V.   ASSESSMENT OF THE AID

Market organisations

(33)

The measure concerns aid to an undertaking that is active in barley processing. Under Article 23 of Council Regulation (EC) No 1784/2003 of 29 September 2006 on the common organisation of the market in cereals (12), Articles 87, 88 and 89 of the Treaty are to apply to the products covered by the Regulation. The sector concerned by the aid scheme in question is therefore subject to the Community rules on state aid.

Prohibition of state aid under Article 87(1) of the Treaty

(34)

Under Article 87(1) of the Treaty any aid granted by a Member State or through State resources in any form whatsoever which distorts or threatens to distort competition by favouring certain undertakings or the production of certain goods is, insofar as it affects trade between Member States, incompatible with the common market.

(35)

The measure consists of a direct subsidy for investment. It is selective in the sense that it favours one single undertaking, i.e. Holland Malt.

(36)

According to the case law of the Court of Justice, improvement in the competitive position of an undertaking resulting from a state aid generally points to a distortion of competition compared with other competing undertakings not receiving such assistance (13).

(37)

A measure affects trade between Member States adversely if it hampers imports from other Member States or facilitates exports to other Member States. The deciding factor is whether there is a risk that intra-Community trade will develop differently or is liable to develop differently as a result of the measure in question.

(38)

The product to which the aid in question relates (malt) is subject to significant intra-Community trade. In 2004, some 1,3 million tonnes of malt were traded within the Community. This represented some 15 % of total 2004 Community malt production (14). The sector is thus exposed to competition. Therefore, there is a risk that intra-Community trade will develop differently as a result of the measure.

(39)

The measure in question thus constitutes aid within the meaning of Article 87(1) of the Treaty.

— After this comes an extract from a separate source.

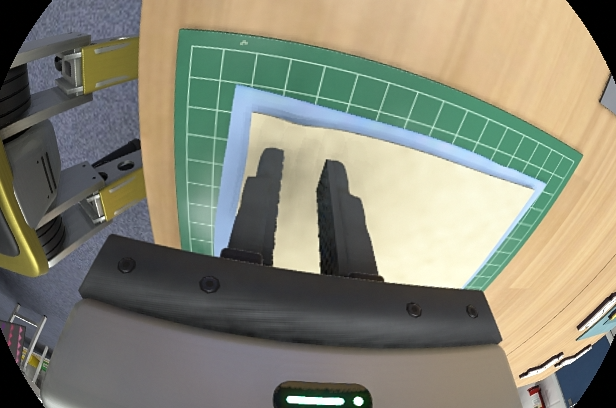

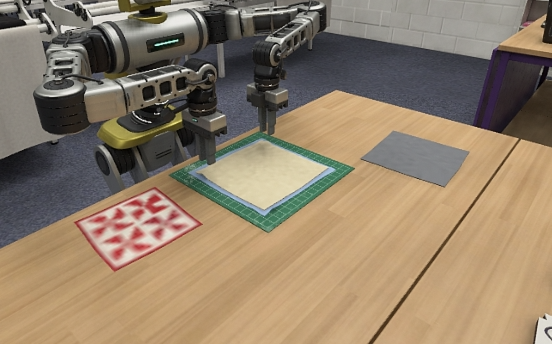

Article 87(2) of the Treaty: exceptions

(40)

Exceptions to the prohibition in Article 87(1) are established in paragraphs 2 and 3 of that Article.

(41)

The exceptions listed in Article 87(2) are not applicable, given the nature of the aid measure and its objectives. Nor has the Netherlands claimed that Article 87(2) is applicable.

Article 87(3) of the Treaty: exceptions at the Commission's appreciation

(42)

Article 87(3) specifies other forms of aid, which may be regarded as compatible with the common market. Their compatibility with the Treaty has to be studied from the point of view of the Community, not solely that of a given Member State. To ensure the proper operation of the common market, the exceptions provided for in Article 87(3) must be interpreted in a strict manner.

(43)

As regards Article 87(3)(a), it is pointed out that the beneficiary of the aid is not located in a region where the economic situation can be described as extremely unfavourable in accordance with the Guidelines on national regional aid (15) (having a per capita gross domestic product, measured in purchasing power standards, of less than 75 % of the Community average). Therefore, Article 87 (3) (a) of the Treaty cannot justify an aid for the production, processing or marketing of products in Annex I to the Treaty.

(44)

As regards Article 87(3)(b), it is noted that the measure concerned is not intended to promote the execution of an important project of common European interest or to remedy a serious disturbance in the economy of a Member State.

(45)

Nor is the aid intended or suitable for achieving the objectives referred to in Article 87(3)(d).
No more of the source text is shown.